Now, if you are like I was and are kind of afraid of making bread, do not fear! Bread recipes seem daunting but really, they are not so hard. Just try it!

{Thanksgiving Recipe} Turkey Shaped Rolls
Recipe Type: Bread
Author: Better Homes and Gardens Cookbook
Prep time: 45 mins
Cook time: 15 mins
Total time: 1 hour
This is the roll recipe that convinced me I could actually make bread!

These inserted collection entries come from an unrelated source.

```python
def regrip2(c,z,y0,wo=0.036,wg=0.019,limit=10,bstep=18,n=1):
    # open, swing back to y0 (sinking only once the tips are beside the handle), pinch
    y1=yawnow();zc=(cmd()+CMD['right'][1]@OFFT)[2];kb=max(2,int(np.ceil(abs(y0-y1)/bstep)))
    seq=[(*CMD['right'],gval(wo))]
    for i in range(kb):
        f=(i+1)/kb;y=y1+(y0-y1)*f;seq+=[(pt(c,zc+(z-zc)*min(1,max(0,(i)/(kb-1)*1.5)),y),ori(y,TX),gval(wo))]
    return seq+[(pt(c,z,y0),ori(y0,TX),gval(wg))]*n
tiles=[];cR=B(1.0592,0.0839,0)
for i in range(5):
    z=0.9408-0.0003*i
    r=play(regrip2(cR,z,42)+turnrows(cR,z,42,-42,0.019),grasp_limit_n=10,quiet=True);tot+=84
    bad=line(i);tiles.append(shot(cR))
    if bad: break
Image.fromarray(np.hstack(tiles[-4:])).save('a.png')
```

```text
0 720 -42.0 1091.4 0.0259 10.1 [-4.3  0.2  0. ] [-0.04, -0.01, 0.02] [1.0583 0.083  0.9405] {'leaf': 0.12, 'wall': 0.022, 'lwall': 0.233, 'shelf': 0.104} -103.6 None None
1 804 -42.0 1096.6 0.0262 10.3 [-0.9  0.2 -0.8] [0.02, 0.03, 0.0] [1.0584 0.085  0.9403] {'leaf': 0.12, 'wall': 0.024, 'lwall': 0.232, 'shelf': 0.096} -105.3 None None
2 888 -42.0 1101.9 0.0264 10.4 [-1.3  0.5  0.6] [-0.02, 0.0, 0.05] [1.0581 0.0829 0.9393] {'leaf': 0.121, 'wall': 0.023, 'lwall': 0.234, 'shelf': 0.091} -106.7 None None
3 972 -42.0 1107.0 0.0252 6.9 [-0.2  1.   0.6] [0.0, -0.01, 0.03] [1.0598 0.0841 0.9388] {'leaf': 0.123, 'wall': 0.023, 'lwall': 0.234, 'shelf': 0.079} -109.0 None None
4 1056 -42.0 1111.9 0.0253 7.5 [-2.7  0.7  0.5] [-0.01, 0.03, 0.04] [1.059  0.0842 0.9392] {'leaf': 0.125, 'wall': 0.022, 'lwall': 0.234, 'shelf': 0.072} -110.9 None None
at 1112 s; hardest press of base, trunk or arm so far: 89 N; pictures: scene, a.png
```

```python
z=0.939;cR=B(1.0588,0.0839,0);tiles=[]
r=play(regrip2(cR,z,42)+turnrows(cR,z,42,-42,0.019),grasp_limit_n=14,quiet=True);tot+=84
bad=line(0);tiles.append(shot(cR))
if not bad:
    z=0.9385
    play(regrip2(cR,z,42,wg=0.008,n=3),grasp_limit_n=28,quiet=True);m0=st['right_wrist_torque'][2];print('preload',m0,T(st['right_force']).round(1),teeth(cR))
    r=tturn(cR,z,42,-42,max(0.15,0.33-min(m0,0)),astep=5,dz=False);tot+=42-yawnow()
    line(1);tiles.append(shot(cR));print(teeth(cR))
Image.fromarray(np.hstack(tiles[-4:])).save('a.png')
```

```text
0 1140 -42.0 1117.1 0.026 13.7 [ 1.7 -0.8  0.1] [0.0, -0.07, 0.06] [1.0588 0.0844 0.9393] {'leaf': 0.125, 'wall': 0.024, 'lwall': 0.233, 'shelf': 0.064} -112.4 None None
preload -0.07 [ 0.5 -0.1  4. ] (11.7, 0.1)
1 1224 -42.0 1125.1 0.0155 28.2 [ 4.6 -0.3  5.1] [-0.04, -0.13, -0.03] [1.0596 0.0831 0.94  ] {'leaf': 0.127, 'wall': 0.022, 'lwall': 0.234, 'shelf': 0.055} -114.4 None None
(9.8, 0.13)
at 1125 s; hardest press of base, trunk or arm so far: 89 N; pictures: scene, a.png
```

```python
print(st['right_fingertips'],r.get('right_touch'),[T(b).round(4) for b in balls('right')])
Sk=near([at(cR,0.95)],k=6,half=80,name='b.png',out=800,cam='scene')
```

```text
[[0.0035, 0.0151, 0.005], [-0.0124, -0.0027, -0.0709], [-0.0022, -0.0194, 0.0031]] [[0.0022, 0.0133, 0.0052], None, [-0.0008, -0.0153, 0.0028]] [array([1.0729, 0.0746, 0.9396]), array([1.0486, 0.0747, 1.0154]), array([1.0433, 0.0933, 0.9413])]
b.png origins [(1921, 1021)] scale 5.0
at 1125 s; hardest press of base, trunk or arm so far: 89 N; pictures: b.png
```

  • 3 1/4 – 3 3/4 cups all purpose flour
  • 1 package active dry yeast
  • 1 cup milk
  • 1/4 cup sugar
  • 1/3 cup butter, margarine, or shortening (please do yourself a favor and use butter!)
  • 1 beaten egg
  1. Stir together 1 1/4 cups of the flour and the yeast. In a medium saucepan heat and stir milk, sugar, butter and 3/4 teaspoon salt just until warm (120-130 dgs) and the butter mostly melts. Add to flour mixture along with the beaten egg. Beat with an electric mixer on low speed for 30 seconds, scraping bowl constantly. Beat on high speed for 3 minutes. Using a wooden spoon, stir in as much remaining flour as you can.
  2. Turn dough out onto a lightly floured surface. Knead in enough remaining flour to make a moderately stiff dough that is smooth and elastic (6-8 minutes total). Shape dough into a ball. Place in a greased bowl; turn once. Cover; let rise in a warm place until double.
  3. Punch dough down. Turn dough out onto a lightly floured surface. Divide dough in half. Cover; let rest for 10 minutes. Meanwhile, lightly grease your baking sheets
  4. For dinner rolls, shape the dough into 24 balls. Place ball sin prepared baking pan. Cover and let rise in a warm place until nearly double in size.
  5. Bake in a 375 dg oven for 15-18 minutes or until rolls sound hollow when lightly tapped. Immediately remove from pan and cool on wire racks.

I like to brush my rolls lightly with butter as soon as they come out of the oven. If you prefer a harder crust on your roll, brush them lightly with beaten egg before baking.